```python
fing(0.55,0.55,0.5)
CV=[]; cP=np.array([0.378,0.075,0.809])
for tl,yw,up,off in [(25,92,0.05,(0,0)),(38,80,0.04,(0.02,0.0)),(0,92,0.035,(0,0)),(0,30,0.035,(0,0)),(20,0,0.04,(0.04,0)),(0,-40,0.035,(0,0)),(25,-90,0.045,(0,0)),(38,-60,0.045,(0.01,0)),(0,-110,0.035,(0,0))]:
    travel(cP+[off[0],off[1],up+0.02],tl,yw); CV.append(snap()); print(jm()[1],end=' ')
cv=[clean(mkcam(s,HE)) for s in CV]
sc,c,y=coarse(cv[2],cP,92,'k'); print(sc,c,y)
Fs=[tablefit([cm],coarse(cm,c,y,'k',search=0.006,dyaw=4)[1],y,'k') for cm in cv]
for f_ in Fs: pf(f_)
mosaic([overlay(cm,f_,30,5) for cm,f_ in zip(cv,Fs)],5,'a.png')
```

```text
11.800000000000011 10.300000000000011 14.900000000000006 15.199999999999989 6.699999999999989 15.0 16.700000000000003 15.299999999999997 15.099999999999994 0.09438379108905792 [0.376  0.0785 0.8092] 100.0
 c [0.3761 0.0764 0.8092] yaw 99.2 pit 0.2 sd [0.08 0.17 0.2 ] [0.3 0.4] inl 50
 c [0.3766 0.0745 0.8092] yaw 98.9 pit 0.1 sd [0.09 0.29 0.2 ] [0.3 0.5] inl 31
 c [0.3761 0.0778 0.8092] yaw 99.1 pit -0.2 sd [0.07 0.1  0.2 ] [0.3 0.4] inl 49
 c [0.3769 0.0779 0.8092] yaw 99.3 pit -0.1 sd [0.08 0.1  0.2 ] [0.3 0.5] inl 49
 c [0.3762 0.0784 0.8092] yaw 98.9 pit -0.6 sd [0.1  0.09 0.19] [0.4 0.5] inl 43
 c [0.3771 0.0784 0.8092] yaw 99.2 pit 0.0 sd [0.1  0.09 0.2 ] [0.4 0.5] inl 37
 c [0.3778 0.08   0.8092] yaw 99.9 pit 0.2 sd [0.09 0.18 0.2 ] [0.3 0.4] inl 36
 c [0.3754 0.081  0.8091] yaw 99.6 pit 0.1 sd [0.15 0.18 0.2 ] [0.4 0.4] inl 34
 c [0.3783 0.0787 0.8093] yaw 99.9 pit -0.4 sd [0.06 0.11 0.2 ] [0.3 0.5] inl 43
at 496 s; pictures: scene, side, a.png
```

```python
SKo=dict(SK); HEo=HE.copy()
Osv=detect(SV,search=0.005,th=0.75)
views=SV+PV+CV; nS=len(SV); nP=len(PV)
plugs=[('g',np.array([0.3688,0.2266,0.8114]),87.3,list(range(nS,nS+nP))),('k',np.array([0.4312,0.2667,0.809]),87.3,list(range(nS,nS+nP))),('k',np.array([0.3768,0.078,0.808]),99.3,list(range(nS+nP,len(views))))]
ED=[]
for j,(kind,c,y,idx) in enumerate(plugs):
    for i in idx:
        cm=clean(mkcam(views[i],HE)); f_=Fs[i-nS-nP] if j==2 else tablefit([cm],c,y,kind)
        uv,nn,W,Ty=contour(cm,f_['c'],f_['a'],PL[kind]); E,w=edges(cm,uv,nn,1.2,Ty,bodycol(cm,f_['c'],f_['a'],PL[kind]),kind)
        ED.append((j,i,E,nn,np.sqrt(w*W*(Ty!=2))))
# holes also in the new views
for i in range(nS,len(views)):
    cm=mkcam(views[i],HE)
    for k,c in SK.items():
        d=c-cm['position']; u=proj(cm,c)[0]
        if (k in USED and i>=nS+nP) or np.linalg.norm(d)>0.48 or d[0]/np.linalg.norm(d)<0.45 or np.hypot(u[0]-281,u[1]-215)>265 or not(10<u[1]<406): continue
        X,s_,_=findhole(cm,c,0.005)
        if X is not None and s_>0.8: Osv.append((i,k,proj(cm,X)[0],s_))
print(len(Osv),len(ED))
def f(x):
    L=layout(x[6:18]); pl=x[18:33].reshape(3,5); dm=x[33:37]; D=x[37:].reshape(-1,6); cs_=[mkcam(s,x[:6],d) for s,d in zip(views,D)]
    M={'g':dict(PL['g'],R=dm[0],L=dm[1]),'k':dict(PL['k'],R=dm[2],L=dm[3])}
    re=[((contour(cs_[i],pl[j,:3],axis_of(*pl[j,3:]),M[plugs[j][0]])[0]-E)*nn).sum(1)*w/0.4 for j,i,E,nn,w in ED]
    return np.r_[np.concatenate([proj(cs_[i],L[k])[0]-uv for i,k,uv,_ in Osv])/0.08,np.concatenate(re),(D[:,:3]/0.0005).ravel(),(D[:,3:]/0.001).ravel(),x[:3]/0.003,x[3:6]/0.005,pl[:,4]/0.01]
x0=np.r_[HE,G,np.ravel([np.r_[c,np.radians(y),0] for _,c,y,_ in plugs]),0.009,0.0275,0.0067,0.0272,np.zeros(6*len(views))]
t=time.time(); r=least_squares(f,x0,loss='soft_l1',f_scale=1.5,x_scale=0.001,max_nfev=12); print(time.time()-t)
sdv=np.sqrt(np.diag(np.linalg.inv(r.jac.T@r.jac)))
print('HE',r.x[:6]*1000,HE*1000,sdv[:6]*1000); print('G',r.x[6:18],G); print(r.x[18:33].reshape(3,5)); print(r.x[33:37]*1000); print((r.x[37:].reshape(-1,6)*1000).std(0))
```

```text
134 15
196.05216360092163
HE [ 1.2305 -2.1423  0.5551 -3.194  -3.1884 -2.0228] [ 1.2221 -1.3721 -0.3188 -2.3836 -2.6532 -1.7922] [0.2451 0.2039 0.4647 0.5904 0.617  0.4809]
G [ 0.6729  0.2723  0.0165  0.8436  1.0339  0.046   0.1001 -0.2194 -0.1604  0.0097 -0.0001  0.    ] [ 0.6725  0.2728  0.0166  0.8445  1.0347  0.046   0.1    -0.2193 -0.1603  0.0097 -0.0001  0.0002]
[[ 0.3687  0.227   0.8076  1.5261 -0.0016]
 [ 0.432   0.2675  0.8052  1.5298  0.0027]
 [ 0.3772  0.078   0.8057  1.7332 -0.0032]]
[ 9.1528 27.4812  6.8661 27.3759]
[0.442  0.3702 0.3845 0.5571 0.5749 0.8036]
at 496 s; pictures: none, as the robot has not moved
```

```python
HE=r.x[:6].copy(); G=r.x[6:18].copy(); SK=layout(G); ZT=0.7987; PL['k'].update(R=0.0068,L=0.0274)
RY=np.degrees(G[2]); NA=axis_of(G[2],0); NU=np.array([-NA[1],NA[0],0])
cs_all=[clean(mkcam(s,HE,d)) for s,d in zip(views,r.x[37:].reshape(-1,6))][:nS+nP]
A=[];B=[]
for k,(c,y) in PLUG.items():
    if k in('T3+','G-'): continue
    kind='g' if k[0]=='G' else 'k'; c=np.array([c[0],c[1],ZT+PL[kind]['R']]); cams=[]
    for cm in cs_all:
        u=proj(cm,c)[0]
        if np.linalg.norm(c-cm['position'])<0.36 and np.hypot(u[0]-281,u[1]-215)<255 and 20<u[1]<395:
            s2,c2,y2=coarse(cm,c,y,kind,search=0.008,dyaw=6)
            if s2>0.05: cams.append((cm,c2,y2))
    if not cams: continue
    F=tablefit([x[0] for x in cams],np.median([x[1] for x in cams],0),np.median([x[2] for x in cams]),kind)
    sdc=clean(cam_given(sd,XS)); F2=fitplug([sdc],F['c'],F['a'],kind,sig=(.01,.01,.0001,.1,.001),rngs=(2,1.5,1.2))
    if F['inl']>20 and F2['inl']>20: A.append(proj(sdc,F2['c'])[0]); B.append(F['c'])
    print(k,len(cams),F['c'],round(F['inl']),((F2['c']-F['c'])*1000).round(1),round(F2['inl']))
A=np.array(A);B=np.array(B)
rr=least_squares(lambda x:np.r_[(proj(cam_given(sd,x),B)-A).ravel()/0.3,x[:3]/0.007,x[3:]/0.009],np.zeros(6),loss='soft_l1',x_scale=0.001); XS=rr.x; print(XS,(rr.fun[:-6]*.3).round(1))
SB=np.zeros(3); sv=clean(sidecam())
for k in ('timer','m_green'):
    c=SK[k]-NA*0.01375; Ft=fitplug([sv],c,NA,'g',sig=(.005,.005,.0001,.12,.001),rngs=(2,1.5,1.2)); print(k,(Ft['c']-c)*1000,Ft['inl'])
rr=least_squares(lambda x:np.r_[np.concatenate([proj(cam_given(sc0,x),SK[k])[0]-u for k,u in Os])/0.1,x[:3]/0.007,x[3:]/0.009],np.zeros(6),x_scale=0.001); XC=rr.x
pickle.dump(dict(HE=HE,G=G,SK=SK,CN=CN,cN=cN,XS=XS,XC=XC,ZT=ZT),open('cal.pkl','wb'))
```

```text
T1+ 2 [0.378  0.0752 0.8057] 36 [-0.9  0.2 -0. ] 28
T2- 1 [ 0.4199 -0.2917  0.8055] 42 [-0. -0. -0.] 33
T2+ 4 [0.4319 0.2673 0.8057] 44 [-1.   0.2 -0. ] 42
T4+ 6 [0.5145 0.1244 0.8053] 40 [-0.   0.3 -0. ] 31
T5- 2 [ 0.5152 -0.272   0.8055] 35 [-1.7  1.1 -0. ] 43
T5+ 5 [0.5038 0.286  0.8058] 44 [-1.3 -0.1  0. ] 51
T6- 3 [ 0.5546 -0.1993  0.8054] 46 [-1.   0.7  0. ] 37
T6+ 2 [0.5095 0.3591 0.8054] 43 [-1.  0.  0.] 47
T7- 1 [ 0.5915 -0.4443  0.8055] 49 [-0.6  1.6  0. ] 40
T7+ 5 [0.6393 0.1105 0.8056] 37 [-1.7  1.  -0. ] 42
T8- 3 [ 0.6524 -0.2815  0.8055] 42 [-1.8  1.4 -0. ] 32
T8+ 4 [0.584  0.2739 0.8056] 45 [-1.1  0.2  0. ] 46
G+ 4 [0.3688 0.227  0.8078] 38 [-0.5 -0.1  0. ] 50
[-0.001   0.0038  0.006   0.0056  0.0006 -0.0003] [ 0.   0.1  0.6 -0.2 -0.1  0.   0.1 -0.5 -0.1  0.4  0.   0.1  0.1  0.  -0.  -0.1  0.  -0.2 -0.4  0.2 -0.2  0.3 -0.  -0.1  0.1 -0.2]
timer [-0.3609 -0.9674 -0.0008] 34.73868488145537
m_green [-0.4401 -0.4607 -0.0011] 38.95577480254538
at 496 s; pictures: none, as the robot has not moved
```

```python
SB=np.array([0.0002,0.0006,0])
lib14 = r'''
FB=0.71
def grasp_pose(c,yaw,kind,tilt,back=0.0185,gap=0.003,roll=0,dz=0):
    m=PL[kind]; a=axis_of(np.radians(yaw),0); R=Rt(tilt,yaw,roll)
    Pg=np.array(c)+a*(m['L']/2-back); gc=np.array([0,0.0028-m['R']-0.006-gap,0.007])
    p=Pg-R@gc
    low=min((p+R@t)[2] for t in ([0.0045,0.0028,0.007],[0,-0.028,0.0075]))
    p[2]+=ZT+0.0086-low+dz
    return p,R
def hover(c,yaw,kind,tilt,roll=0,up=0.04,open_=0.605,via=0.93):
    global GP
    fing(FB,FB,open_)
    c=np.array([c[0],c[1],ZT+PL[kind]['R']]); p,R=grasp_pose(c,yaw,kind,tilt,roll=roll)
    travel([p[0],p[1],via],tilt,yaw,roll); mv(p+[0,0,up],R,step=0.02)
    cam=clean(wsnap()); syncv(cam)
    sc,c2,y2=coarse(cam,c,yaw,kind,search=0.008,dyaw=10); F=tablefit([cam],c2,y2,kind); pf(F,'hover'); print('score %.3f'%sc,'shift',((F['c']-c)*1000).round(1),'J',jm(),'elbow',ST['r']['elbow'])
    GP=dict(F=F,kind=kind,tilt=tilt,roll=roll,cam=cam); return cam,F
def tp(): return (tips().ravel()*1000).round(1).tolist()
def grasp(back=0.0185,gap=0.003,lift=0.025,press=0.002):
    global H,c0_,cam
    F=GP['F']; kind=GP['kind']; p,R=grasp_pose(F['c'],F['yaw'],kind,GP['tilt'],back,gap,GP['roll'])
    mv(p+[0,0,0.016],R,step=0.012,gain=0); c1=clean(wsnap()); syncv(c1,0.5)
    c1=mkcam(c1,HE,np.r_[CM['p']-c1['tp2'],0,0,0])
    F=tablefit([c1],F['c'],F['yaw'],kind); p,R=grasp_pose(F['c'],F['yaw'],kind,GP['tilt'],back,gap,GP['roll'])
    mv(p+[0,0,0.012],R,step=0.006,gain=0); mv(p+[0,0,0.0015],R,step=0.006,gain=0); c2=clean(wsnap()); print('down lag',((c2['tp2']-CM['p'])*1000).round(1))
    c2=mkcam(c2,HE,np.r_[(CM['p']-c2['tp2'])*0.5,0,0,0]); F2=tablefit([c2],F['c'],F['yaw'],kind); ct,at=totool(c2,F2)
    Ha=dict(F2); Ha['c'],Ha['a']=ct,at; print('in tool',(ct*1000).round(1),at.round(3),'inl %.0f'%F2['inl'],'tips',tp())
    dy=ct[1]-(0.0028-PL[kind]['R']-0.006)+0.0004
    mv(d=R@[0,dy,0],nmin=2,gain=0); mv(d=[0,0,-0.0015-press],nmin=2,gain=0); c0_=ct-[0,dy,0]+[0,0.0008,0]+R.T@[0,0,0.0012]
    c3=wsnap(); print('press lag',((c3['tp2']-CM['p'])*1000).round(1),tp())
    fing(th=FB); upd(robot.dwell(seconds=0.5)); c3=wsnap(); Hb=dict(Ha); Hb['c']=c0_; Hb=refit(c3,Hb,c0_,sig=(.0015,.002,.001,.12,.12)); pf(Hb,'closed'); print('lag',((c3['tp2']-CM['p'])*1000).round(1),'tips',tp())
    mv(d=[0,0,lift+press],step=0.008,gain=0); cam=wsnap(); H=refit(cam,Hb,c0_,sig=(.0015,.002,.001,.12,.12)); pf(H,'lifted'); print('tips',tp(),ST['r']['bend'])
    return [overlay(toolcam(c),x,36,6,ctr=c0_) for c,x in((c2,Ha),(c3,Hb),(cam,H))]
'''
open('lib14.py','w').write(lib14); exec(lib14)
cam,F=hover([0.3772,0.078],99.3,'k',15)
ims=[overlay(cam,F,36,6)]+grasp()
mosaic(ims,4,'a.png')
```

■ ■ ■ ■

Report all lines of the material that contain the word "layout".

    L=layout(x[6:18]); pl=x[18:33].reshape(3,5); dm=x[33:37]; D=x[37:].reshape(-1,6); cs_=[mkcam(s,x[:6],d) for s,d in zip(views,D)]
HE=r.x[:6].copy(); G=r.x[6:18].copy(); SK=layout(G); ZT=0.7987; PL['k'].update(R=0.0068,L=0.0274)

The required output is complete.